The otherwise highly useful and engaging Mona School of Business (University of the West Indies) symposium, held recently on Transforming Values and Attitudes: Policy Challenges for Jamaican Society, failed to go beyond the dialogue of the deaf in the session on dancehall music. The topic, Constructive and Destructive Music Lyrics: From 'Bling Bling' Culture to Social Transformation? was almost totally ignored, and a straw-man type defence of dancehall given without seriously engaging the gravamen of the criticisms levelled by "middle class intellectuals" like me. For yet another time, let me try to engage my critics in a sober debate on this issue.
Dancehall defenders, particularly those from the UWI, engage in a certain kind of fallacious, either-or discourse. They usually begin by noting that people like me try to use dancehall as "a scapegoat for society's ills", and that we have an ideological or political interest in downplaying the injustices and inequities in the society which has given rise to dancehall. In other words, people who attack dancehall should spend their time attacking the corrupt, greedy, guns-distributing politicians who have given us the kind of rotten, degenerate society which Bounty Killer, Ninja Man and Baby Cham sing about.
SLACKNESS
But those who are not too intellectually lazy to read lengthy articles will know that I take a plague-on-all-your-houses approach to the politicians and the socio-economic system which we have in Jamaica. As a progressive, I have consistently attacked this unjust dehumanising and exploitative society. I have pointed to the ways in which our history and economy have excluded large sections of our people and have marginalised them, and I am at one with fellow progressives like Cecil Gutzmore, Carolyn Cooper and Kingsley Stewart who are eloquent on the shortcomings of this class and race-driven, socially stratified society.
Yes, dancehall reflects a certain "reality". It is not that the dancehall is the mother of vulgarity. The slackness was already there in the way we organise the society to marginalise and disempower people. That is slackness. Under-representation by politicians is slackness; political victimisation is slackness; handing out guns for poor, black ghetto youth to kill one another is worse than slackness and vulgarity. These things need to be fixed, and not just the lyrics of the dancehall. Indeed, the slackness and violence of the prevailing political, economic and social order is more urgent than that of the dancehall. I want my critics to note that I freely acknowledge and am at one with them on these points.

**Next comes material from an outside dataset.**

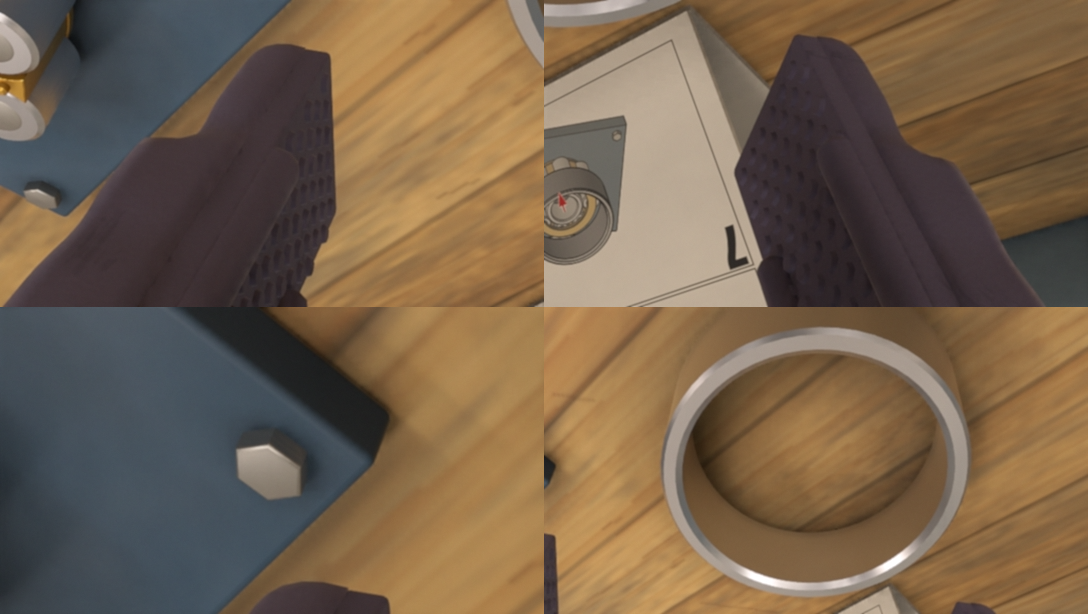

Dancehall defender and former UWI lecturer, Donna Hope, who is doing her doctorate in the United States in cultural studies, puts it well in her paper "Love Punaany Bad: Negotiating Misogynistic Masculinity in Dancehall Culture", delivered at the Second Conference on Caribbean Culture at the UWI, Mona, in January last year: "A real man is one who can act as the traditional hunter and provider. He is able to access the symbols of masculinity that is, wealth and power, money, brand-name clothing, flashy cars, beautiful women with very little effort. For the man who cannot access these symbols, issues of sex and sexuality attain primacy in laying the foundations for definitions of his identity". Well put.

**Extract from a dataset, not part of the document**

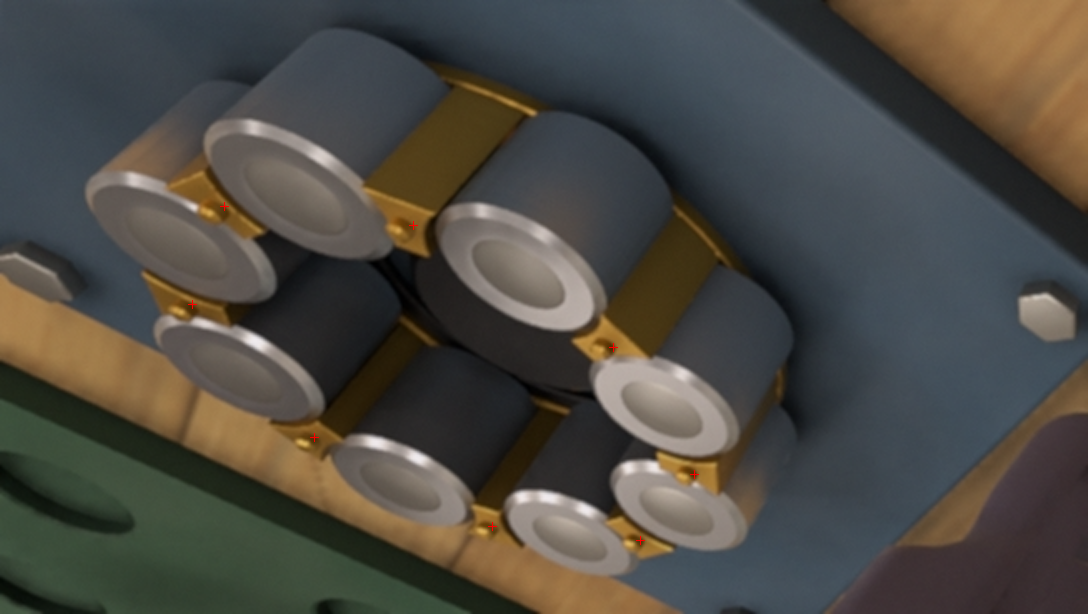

So the inner-city youth who boasts of how much he can mash up 'punaany' is finding the recognition and acceptance which all humans crave in the ways most accessible to him. He can't get it through the university degrees, sports prowess, professional association nor by having the "right colour" or owning a successful business. Other ghetto youth get their recognition and standing from badness, from showing that they are "wickeder and more dog-hearted" than others and that they can kill more people and more savagely than others. They are really victims of a society that has thrown them on the scrap heap of history and which has dehumanised them. They are validated through the promotion of violence and the subjugation and domination of women having "gal ina bungle".
KEEPING SOCIETY BACK
The dancehall defenders, however, must now move from a compassionate understanding of the underlying roots of dancehall to engage in a critical analysis of the appropriateness of the response to the oppression and social exclusion. Not all responses to injustice are equal. Some reinforce the injustice and hold you back. That, I suggest, is exactly the case with dancehall.
A fallacious argument frequently employed by the uncritical defenders of the dancehall is that middle-class people like me are seeking to impose uptown values on the inner city. Or, as Cecil Gutzmore and his wife, Carolyn Cooper, charge, it is my own "fundamentalism" which I am trying to impose on the ghetto youth. So let us take the position of ethical minimalism. Since we can't agree on values and philosophically have a hard time grounding them let us decide on some non-controversial matters.
For example, peace is a public good. But not just public good. Peace benefits the inner-city youth. It is not just a "middle class value". When dancehall music glorifies badness and elevates the Shotta as the hero, how does this help tribalised, violence-torn inner-city communities, balkanised by politicians? When communities are at war and youth and youth go to the dancehall and hear that only a P- run away from a fight or only a P- tek dissing without "mek bwoy marrow spill", then isn't that type of dancehall music inimical to the interest of peace in the inner city? It is not that it is the dancehall which creates the friction, but music has an effect on people; that is why advertisers spend billions using music to carry their messages.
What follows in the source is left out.